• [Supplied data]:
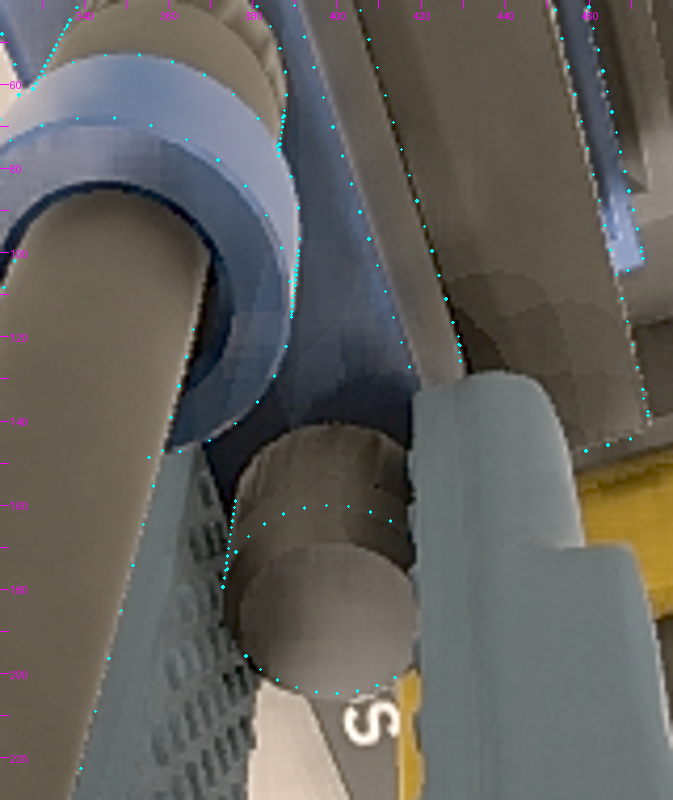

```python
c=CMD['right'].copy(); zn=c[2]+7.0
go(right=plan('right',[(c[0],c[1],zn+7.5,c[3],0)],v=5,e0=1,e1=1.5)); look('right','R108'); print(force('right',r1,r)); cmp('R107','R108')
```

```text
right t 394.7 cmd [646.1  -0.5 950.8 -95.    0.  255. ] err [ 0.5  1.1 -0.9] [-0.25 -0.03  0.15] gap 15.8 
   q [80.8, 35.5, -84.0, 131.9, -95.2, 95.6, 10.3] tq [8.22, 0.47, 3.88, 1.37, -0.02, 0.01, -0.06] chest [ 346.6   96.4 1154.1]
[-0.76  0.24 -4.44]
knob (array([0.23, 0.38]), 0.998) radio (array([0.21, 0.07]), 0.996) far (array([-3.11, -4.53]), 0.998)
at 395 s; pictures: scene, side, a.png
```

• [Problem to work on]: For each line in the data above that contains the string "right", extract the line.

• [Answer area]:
c=CMD['right'].copy(); zn=c[2]+7.0
go(right=plan('right',[(c[0],c[1],zn+7.5,c[3],0)],v=5,e0=1,e1=1.5)); look('right','R108'); print(force('right',r1,r)); cmp('R107','R108')
right t 394.7 cmd [646.1  -0.5 950.8 -95.    0.  255. ] err [ 0.5  1.1 -0.9] [-0.25 -0.03  0.15] gap 15.8 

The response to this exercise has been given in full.